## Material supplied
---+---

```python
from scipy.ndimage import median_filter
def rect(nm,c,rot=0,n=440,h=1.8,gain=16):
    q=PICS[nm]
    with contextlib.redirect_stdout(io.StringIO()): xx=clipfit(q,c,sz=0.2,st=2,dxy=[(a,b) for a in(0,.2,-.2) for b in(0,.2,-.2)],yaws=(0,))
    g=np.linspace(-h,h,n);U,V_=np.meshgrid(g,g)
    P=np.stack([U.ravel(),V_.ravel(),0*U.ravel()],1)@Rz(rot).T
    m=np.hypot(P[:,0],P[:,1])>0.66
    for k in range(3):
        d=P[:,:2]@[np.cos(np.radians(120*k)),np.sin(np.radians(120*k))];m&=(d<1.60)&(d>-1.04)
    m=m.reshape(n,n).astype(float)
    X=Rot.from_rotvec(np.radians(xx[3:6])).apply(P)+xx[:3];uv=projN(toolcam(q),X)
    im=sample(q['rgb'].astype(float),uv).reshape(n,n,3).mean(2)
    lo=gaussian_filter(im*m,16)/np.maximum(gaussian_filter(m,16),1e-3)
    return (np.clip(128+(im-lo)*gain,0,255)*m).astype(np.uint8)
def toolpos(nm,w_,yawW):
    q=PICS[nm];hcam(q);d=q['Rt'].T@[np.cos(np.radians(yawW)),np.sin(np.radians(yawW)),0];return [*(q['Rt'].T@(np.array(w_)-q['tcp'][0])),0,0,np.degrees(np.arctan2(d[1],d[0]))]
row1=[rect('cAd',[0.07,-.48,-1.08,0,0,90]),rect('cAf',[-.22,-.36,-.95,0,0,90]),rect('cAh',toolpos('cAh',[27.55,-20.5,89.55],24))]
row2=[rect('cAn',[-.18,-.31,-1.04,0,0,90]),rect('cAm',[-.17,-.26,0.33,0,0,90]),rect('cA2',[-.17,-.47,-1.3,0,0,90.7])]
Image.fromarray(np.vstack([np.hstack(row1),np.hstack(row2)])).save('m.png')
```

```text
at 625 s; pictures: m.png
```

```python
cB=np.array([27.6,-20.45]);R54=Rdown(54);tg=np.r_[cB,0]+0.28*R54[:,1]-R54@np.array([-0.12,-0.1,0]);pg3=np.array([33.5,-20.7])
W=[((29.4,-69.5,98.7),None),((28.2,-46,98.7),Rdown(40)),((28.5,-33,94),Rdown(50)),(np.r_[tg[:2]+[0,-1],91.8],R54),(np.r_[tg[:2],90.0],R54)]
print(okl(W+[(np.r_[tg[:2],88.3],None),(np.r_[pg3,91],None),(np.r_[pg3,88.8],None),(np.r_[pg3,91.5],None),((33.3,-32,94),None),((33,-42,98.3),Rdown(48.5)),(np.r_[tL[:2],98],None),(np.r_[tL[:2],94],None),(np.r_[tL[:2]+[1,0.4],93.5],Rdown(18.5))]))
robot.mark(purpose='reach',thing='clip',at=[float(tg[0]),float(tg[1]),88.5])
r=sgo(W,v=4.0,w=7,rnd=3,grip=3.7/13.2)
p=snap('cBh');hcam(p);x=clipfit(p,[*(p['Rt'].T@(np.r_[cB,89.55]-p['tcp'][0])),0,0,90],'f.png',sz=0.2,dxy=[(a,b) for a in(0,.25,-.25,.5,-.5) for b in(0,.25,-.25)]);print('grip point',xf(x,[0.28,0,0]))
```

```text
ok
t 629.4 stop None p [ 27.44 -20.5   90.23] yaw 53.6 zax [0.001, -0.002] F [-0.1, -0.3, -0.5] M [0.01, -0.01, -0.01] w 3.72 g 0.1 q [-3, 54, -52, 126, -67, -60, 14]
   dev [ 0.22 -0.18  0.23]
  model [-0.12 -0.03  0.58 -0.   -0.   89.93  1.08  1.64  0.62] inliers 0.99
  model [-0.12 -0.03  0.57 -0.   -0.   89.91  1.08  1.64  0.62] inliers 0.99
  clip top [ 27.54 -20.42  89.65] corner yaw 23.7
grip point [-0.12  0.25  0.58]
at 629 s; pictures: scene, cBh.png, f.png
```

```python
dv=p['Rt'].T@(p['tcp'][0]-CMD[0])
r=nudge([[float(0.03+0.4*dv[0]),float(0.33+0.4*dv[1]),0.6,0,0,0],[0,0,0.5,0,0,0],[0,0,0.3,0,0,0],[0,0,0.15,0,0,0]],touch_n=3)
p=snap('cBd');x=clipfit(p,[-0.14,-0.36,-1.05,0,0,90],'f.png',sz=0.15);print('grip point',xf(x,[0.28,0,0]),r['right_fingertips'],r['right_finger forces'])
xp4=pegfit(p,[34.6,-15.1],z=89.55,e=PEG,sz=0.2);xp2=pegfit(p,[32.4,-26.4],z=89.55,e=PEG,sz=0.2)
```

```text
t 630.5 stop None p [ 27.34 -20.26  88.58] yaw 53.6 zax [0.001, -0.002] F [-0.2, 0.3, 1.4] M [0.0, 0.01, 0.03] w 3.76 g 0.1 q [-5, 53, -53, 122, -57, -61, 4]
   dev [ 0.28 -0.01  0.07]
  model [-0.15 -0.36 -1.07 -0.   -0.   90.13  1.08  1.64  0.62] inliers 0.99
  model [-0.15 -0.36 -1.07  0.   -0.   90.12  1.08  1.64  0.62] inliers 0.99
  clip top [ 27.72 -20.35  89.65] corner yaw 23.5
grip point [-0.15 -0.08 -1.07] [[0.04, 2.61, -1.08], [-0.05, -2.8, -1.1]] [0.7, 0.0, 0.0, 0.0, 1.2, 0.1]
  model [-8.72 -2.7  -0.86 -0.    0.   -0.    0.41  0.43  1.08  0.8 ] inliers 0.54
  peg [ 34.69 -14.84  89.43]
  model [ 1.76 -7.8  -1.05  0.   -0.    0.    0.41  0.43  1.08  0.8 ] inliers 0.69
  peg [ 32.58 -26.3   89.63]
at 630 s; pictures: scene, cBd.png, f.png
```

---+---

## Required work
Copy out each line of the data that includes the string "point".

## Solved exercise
p=snap('cBh');hcam(p);x=clipfit(p,[*(p['Rt'].T@(np.r_[cB,89.55]-p['tcp'][0])),0,0,90],'f.png',sz=0.2,dxy=[(a,b) for a in(0,.25,-.25,.5,-.5) for b in(0,.25,-.25)]);print('grip point',xf(x,[0.28,0,0]))
grip point [-0.12  0.25  0.58]
p=snap('cBd');x=clipfit(p,[-0.14,-0.36,-1.05,0,0,90],'f.png',sz=0.15);print('grip point',xf(x,[0.28,0,0]),r['right_fingertips'],r['right_finger forces'])
grip point [-0.15 -0.08 -1.07] [[0.04, 2.61, -1.08], [-0.05, -2.8, -1.1]] [0.7, 0.0, 0.0, 0.0, 1.2, 0.1]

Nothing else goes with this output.